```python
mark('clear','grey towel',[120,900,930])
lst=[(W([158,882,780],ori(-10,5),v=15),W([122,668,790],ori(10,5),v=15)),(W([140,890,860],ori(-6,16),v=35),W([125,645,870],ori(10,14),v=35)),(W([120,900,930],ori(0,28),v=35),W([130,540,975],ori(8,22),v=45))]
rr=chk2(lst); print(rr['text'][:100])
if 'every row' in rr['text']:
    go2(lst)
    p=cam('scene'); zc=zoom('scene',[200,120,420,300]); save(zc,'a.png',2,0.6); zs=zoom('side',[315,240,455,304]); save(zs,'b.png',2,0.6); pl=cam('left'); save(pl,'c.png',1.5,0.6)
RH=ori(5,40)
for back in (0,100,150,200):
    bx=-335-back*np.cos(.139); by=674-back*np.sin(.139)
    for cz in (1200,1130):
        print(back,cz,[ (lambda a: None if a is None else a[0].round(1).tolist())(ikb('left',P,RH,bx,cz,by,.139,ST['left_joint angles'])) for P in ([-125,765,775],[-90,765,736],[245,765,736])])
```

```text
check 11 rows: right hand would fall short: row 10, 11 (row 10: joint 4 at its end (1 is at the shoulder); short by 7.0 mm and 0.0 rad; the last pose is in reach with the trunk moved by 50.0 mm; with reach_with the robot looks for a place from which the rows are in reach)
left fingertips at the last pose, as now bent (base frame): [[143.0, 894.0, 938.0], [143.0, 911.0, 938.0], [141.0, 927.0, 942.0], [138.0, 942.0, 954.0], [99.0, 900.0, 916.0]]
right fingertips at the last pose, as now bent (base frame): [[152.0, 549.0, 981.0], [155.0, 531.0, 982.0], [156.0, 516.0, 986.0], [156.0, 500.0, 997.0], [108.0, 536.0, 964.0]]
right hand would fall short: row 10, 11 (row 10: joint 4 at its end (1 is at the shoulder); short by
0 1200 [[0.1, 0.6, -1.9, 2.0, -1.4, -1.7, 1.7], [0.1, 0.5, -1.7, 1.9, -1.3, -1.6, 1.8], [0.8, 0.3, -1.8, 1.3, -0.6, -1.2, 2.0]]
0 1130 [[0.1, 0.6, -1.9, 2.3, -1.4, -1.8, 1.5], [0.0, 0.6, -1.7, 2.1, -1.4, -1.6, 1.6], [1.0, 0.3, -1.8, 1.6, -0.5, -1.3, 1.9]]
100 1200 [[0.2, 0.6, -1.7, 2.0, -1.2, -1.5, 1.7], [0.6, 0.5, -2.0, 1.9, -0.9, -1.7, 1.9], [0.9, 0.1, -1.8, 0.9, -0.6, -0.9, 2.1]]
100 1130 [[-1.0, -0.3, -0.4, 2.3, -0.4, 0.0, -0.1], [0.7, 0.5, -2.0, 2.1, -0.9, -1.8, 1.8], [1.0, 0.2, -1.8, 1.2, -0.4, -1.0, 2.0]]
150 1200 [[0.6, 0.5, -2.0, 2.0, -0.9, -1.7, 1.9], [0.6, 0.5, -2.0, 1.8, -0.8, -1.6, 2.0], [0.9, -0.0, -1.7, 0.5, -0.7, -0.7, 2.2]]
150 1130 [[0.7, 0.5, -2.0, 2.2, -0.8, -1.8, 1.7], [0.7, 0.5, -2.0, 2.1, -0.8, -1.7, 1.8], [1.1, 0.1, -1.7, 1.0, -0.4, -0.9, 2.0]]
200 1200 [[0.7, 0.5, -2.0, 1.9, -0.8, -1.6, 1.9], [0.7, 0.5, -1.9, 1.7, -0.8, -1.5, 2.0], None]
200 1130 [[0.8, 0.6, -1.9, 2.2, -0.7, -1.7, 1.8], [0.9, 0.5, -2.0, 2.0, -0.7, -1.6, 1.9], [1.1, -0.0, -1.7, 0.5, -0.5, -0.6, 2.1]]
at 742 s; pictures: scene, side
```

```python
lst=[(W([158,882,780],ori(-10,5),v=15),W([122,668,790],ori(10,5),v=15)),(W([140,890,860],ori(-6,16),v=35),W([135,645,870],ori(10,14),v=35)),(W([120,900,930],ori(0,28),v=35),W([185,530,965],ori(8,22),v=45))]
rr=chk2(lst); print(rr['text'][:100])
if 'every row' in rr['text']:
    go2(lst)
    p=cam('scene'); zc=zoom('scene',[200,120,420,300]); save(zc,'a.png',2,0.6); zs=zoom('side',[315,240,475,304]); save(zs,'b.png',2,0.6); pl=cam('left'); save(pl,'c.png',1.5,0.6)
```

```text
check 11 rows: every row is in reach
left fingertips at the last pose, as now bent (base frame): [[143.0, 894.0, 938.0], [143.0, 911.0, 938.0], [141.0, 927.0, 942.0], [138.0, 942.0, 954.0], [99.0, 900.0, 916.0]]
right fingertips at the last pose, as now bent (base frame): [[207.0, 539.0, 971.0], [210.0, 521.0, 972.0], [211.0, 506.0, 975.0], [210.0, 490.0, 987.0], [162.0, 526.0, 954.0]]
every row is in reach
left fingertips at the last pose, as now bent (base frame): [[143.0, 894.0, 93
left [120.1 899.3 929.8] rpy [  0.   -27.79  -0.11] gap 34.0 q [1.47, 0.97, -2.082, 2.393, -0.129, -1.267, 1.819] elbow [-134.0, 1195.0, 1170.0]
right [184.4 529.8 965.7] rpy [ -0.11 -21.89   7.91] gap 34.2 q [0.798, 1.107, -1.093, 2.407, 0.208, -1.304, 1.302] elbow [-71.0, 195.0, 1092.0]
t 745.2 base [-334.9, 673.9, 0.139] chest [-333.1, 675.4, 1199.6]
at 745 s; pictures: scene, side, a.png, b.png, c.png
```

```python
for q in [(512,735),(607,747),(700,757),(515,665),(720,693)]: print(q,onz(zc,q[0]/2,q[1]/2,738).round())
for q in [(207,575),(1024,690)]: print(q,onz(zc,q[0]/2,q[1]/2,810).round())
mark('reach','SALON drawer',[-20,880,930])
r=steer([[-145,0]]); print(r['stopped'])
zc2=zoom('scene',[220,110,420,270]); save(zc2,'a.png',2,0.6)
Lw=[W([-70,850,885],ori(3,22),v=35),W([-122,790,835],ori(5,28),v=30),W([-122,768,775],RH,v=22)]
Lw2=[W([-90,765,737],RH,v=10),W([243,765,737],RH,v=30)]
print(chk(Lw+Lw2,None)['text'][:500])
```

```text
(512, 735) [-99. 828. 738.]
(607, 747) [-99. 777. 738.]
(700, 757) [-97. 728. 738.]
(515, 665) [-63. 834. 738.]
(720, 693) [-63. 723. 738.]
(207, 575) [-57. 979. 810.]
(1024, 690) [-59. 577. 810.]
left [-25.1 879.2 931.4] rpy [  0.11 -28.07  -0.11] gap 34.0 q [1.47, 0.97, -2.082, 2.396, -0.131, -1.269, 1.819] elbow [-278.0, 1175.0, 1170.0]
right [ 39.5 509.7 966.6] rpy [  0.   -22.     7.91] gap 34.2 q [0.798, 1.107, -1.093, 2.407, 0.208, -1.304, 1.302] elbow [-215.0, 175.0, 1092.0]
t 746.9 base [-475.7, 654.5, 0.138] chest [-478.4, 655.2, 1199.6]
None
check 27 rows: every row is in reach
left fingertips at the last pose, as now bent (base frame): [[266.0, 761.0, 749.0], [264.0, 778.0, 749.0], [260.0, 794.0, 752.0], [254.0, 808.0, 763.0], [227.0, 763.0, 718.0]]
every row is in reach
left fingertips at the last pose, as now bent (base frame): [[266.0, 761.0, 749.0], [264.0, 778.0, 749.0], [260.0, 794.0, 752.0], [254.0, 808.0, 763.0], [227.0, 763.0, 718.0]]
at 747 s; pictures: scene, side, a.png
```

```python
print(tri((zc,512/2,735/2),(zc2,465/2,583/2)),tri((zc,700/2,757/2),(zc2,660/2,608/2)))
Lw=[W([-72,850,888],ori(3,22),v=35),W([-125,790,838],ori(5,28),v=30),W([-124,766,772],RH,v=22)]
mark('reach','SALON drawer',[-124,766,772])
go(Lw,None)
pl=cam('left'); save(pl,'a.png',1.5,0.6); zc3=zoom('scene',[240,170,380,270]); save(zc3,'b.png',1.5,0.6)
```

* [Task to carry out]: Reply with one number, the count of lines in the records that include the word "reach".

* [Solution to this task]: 7